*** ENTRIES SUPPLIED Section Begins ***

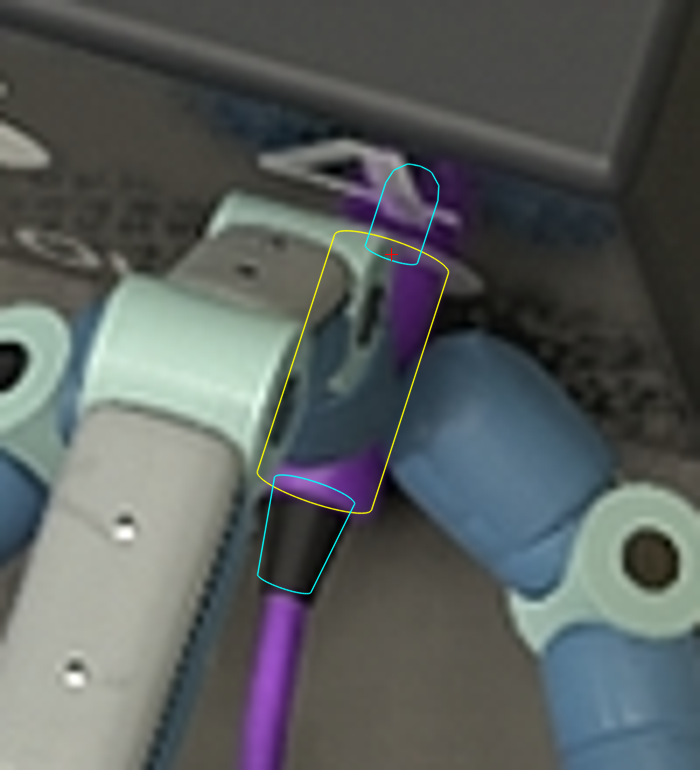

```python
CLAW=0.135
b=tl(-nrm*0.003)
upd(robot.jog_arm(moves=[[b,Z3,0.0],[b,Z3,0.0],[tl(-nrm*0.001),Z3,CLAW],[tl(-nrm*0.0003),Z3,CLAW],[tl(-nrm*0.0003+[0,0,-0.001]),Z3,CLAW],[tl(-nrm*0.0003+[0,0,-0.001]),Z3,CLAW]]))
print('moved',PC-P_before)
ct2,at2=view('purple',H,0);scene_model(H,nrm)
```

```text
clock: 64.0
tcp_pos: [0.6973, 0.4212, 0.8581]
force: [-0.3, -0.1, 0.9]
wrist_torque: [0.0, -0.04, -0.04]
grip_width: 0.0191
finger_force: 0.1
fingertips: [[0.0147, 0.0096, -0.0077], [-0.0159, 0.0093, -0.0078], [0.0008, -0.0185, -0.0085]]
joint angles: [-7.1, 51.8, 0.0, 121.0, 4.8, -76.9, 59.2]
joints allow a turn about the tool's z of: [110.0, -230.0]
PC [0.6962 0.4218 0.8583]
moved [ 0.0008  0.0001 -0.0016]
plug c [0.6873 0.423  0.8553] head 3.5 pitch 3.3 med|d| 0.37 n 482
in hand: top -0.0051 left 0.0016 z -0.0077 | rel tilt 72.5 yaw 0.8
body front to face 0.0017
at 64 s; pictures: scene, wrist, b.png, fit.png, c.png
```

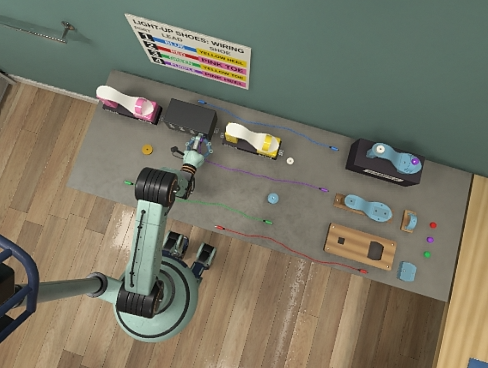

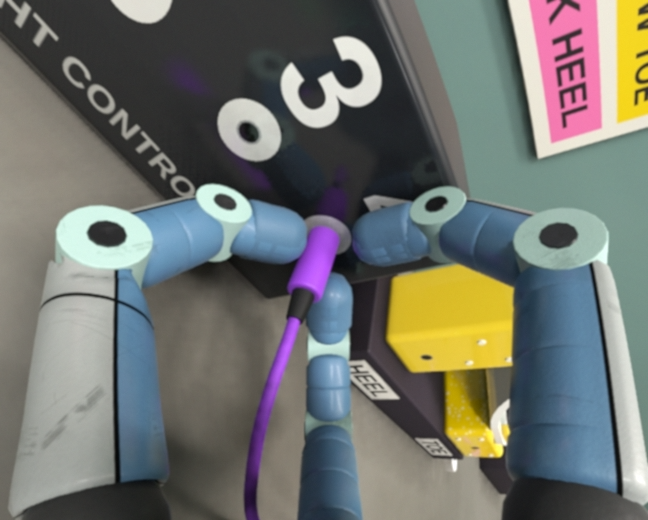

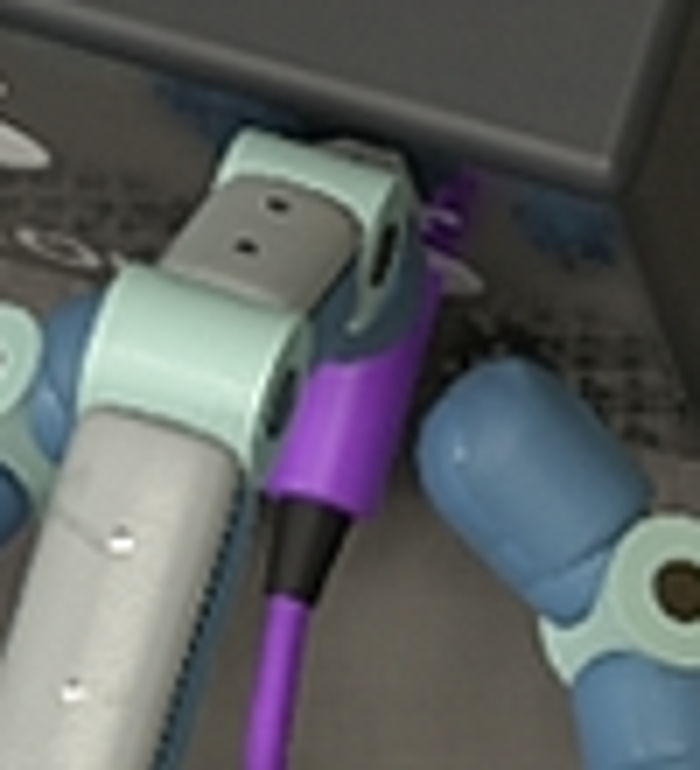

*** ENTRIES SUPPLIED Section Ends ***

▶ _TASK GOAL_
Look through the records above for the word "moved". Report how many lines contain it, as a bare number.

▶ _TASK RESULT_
2